Diary of Lisa Taylor, reluctantly 42 (and a half)

Or.. 'f.ck me I'm forty.. two.. and a half', though can look 38 on a - not so deluded - good day. Or 'How to reconcile a well experienced mind trapped in a still - but for how long? – youthful body.' Don't have the 30somethings angst/problems, neither have the resigned (?) ageing baby-boomers in safe family territory outlook yet. Here's how I cope, one day all sexy women will get old... but never invisible. © Lisa Taylor 2005/6/7/8/9. Jeez.. so much for the 42 and-a-half delusion

Friday, November 30, 2007

26 November - Multitasking

How much do I do in a morning before I leave the house? It just occurred to me, that I clean the shower head (oh yes, had put it in a bowl wiht some vinegar to descale it) I take things out of the washing machine (I set it on night before), I clean the mirror in the bathroom as I brush my teeth and I wipe the washbasin, I make him a cup of tea. I tidy up a bit, pick up stuff, re-arrange newspapers and mags, and am about to take the thrash out when I remember to just leave it well alone…

I don’t care.
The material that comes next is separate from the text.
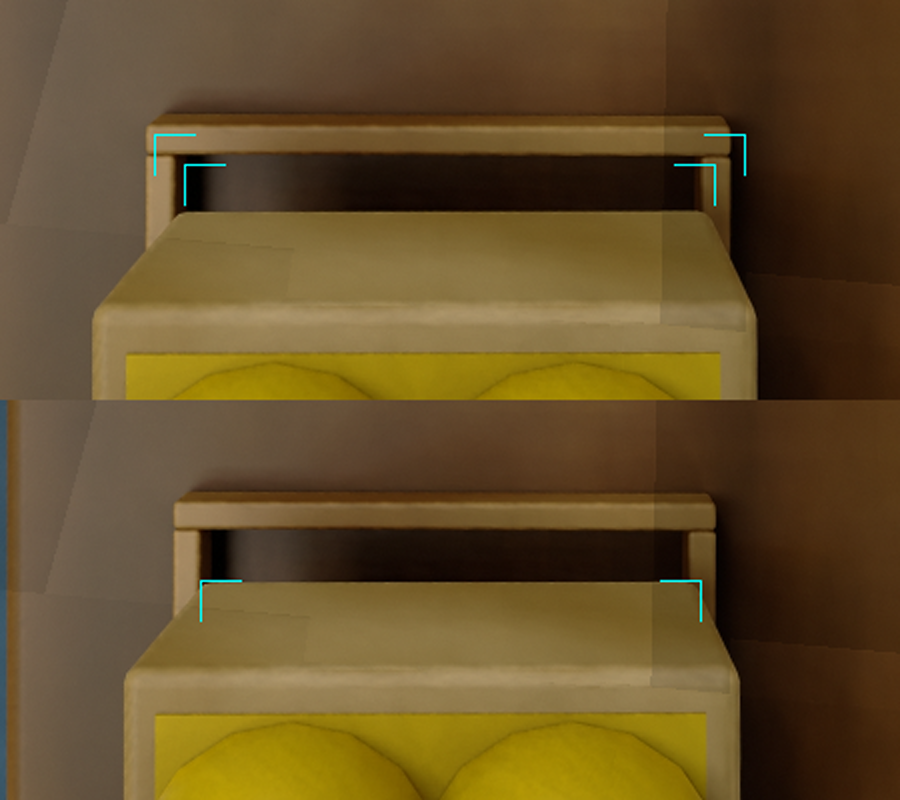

He has time to read the papers, read books, do anything he wants, but not hoover unless he's been told for a week and not polish his shoes unless he's been told for two weeks. My oh my, who would want to live together /get married and all those things then really become your chores instead of just doing them because, because, you just do. Why can't I just sit down, drink my tea and maybe read for five minutes before I go to work? Why am I wired this other stupid way that makes me the maid?

He's got his uses, I do send him to get the Vietnamese visas though… and that is something I'd have to take a morning off for. Still he'll have a coffee whilst he waits and read in the car. He still has an easier life than me.